No estaba tan conforme con sus compañeros de ahora. Ninguno de ambos era un auténtico peregrino, y ambos tenían secretos. Gramil Jaqueramaphan era bufonesco y una fuente de caótica información, y quizá fuera un espía, eso no importaba, mientras la gente no pensara que Errabundo era su colega. El tercer personaje era el que más le inquietaba. Tyrathect era una novicia que aún no estaba del todo integrada y no había adoptado un nombre. Tyrathect afirmaba que era maestra, pero había algo peligroso en ella (tal vez él, porque su preferencia sexual aún no estaba del todo definida). Esa criatura era evidentemente una fanática reductorista, envarada y altanera. Sin duda huía de la purga que había seguido al infructuoso intento de Reductor de tomar el poder en el este.
Les había encontrado en Puerta Este, en el lado republicano de los Colmillos de Hielo. Ambos querían visitar el Castillo de Isla Oculta. Y qué diablos, eso sólo representaba un desvío de cien kilómetros respecto de la carretera principal de Tallamaderas; todos tendrían que cruzar las montañas. Además, hacía años que Errabundo deseaba visitar el Dominio de Reductor. Tal vez uno de esos dos lograra hacerle entrar. Casi todo el mundo aborrecía a los reductoristas. Errabundo Wickwrackrum tenía una opinión ambigua sobre el mal; cuando se rompen suficientes reglas, a veces hay algo bueno en medio de la carnicería.

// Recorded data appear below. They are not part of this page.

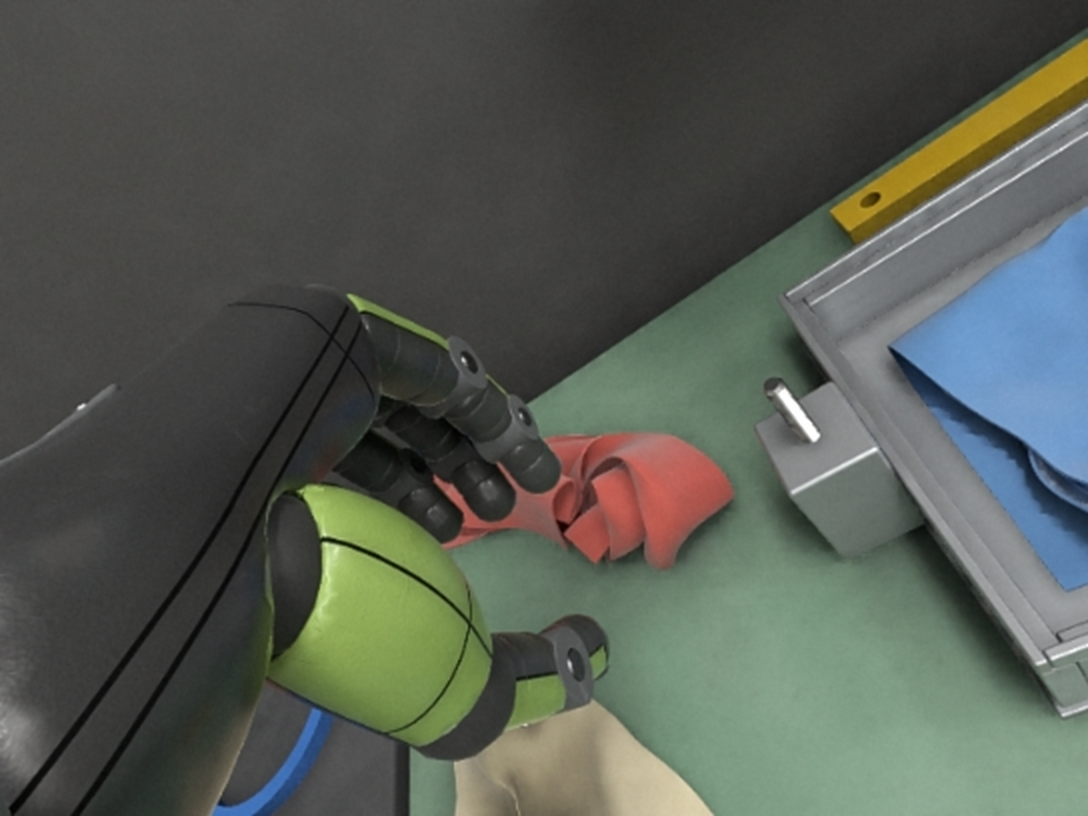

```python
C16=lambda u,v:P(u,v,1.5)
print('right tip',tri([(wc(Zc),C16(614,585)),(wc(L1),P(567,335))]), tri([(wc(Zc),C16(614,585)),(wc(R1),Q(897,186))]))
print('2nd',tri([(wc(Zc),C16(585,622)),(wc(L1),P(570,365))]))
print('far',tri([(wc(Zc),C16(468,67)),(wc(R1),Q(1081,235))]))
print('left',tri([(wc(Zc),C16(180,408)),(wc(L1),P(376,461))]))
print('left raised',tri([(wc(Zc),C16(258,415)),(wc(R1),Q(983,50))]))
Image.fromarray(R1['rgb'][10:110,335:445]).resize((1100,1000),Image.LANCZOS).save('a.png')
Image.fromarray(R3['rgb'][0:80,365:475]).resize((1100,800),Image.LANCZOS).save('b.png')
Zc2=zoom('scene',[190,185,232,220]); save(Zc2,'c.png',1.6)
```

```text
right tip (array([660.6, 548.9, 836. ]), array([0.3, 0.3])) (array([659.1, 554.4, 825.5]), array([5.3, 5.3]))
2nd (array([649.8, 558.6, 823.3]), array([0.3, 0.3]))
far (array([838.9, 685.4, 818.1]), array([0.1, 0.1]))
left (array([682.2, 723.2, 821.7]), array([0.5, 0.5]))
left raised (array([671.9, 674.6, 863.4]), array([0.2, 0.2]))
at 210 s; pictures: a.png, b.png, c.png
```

Esa tarde habían avistado las islas costeras. Errabundo había estado allí sólo cincuenta años antes. Aun así, no estaba preparado para la belleza de esa comarca. La Costa Noroeste era sin duda el ártico más templado del mundo. En los largos días estivales, los fondos de esos valles flanqueados por glaciares, reverdecían totalmente. Dios, el tallista, se había agachado para retocar esas tierras con cinceles de hielo. Ahora, del hielo y la nieve sólo quedaban arcos brumosos en el este y algunas franjas desperdigadas en las colinas cercanas. Esas franjas se derretían en verano, originando riachuelos que se fusionaban para despeñarse por los abruptos flancos de los valles. A la derecha, Errabundo trotó por un terreno uniforme pero anegado. Era maravilloso sentir esa frescura en los pies. Ni siquiera le importaban los mosquitos que revoloteaban en torno suyo.

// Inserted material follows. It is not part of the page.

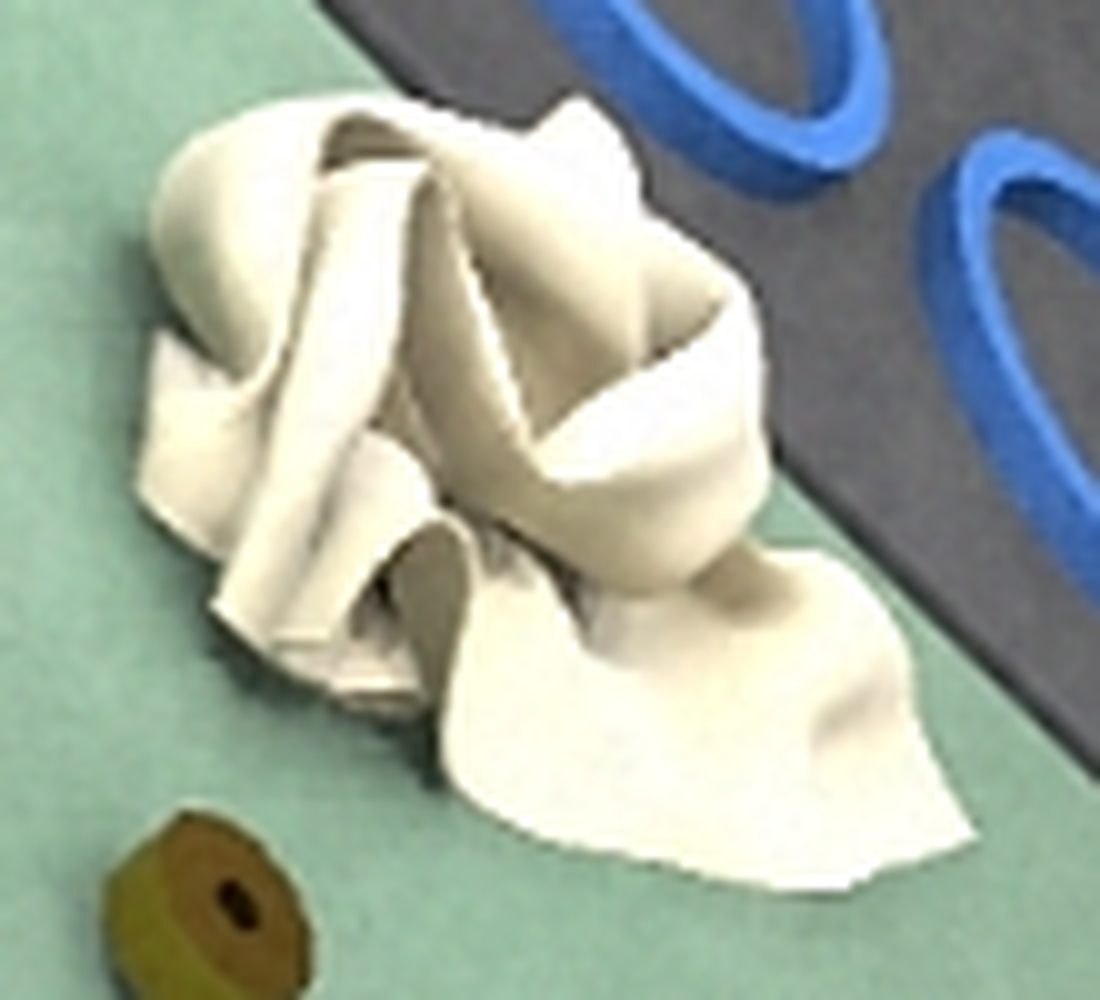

Tyrathect iba por el otro lado del valle, en un rumbo paralelo, pero por encima de la línea de los arbustos. Había sido bastante parlanchín hasta que el valle se curvó y tuvieron a la vista las tierras de labranza y las islas. En las cercanías la aguardaba el Castillo de Reductor y una misteriosa cita.

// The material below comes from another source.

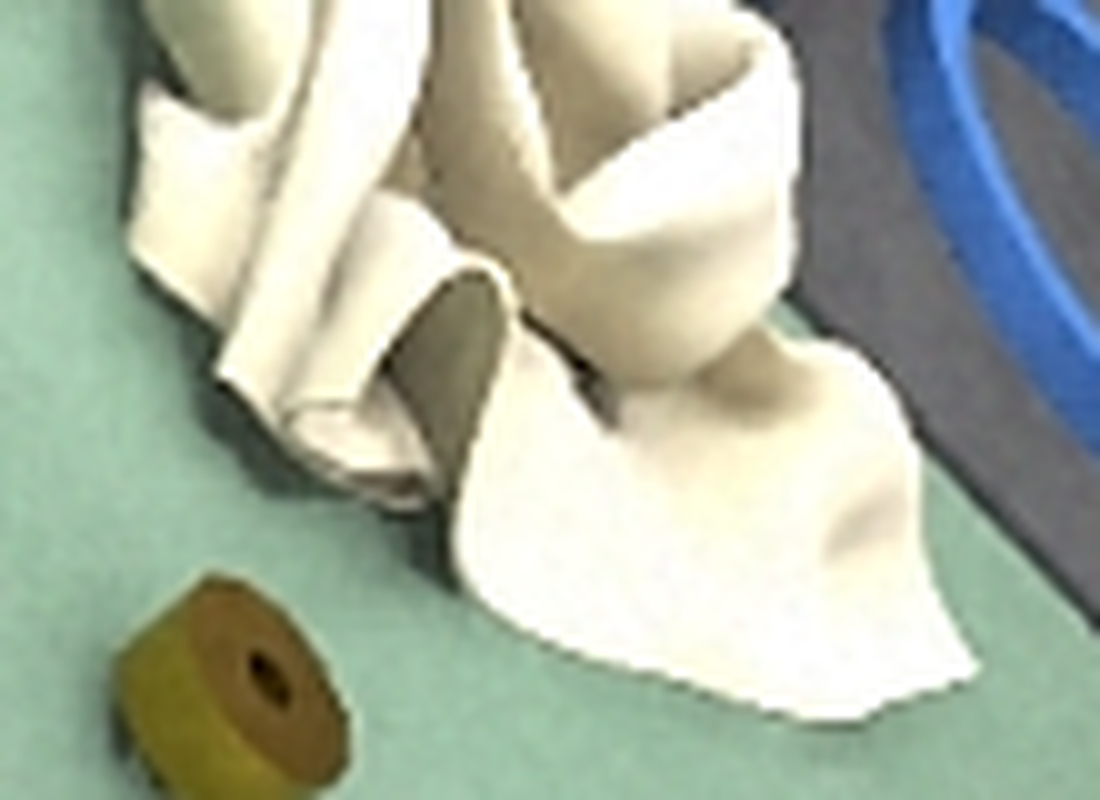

Gramil Jaqueramaphan saltaba de aquí para allá, corriendo despreocupadamente por ambos lados del valle. Formando hileras dobles o triples, hacía cabriolas que hacían reír aun a la adusta Tyrathect; luego trepaba a una loma e informaba de lo que veía. Había sido el primero en ver la costa. Eso le había tranquilizado un poco. sus payasadas eran peligrosas y mucho más en la cercanía de conocidos violadores.